Сенсацией Мангейма (как до этого — фестиваля в Нью-Йорке) стал фильм "Пламя" Дипы Мехты, впервые в индийском кино показавший лесбийскую любовь. Пламя вспыхивает в традиционном доме, где мужья, убежденные, что однажды осчастливили своих жен замужеством, предпочитают их вовсе не замечать. Фильм снят индийской режиссершей, живущей то ли в Англии, то ли в Канаде; снят по-английски и вряд ли дойдет до индийской публики, которой мало дела до столь экзотических штучек. Но Дипа Мехта рассчитывала на другую аудиторию: повращавшись в среде американских Independents, она поняла, что искру, способную зажечь пресыщенные здешние сердца, можно высечь не из копирования их культовых образцов, а из привлечения нового жизненного материала и эмоционального опыта.

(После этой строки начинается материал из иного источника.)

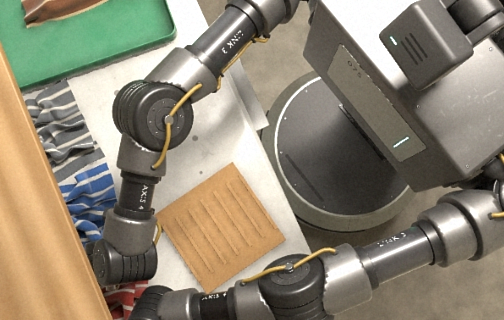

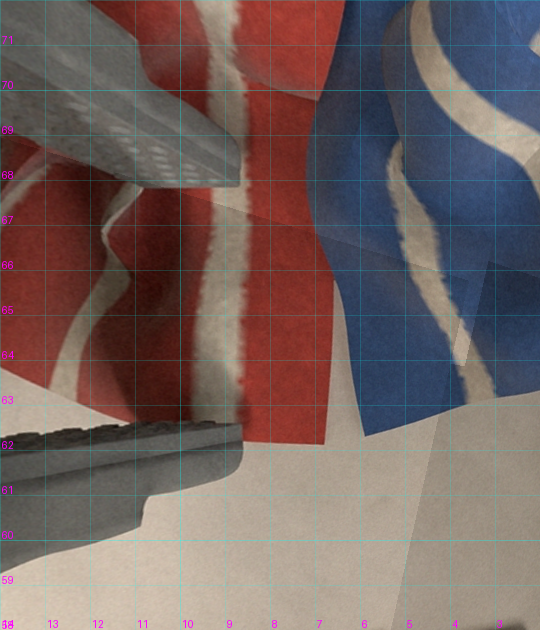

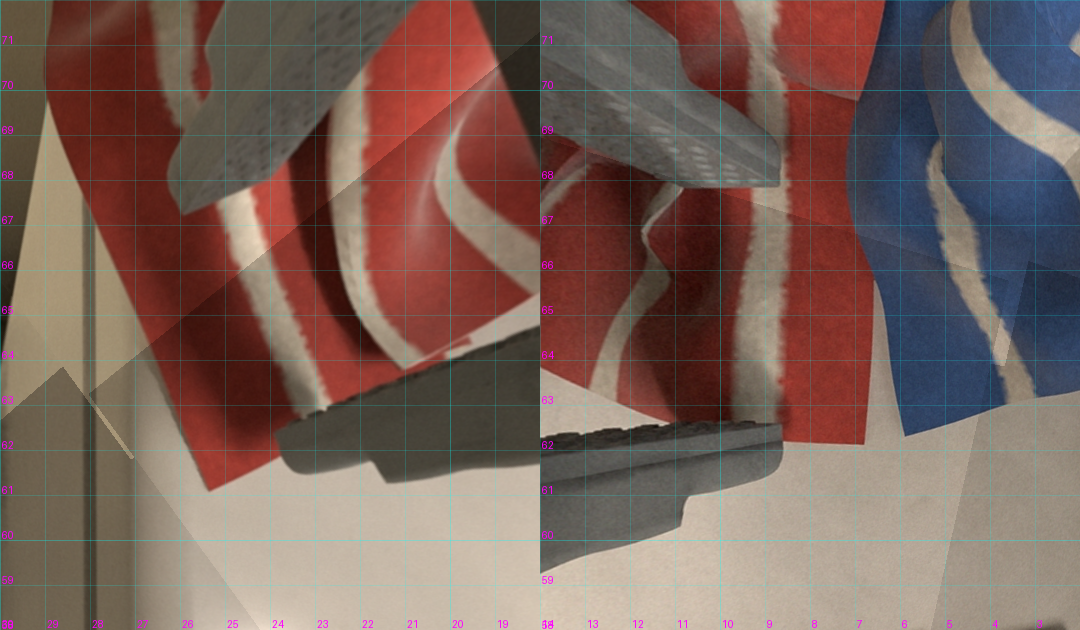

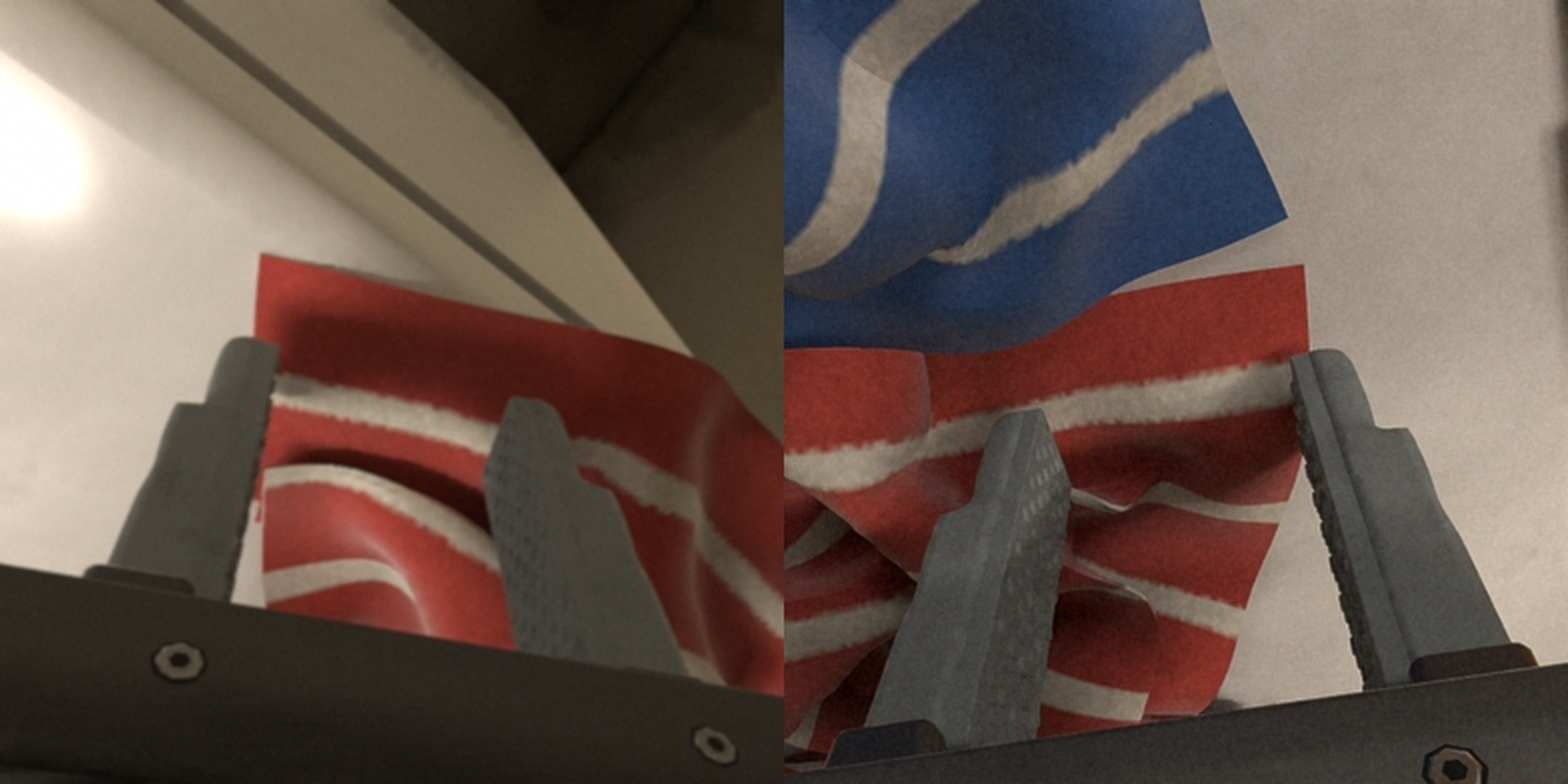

Урок кинематографического столетия состоит в том, что абсолютно независимое кино существует только в воображении. Сегодня к этому идеалу ближе те, кто дальше — географически и по сути — от Европы и от Голливуда. Не то чтобы они были лишены конъюнктурных мотивов. Напротив, эти мотивы наивно выпячены, но в этом больше искренности и больше свободы.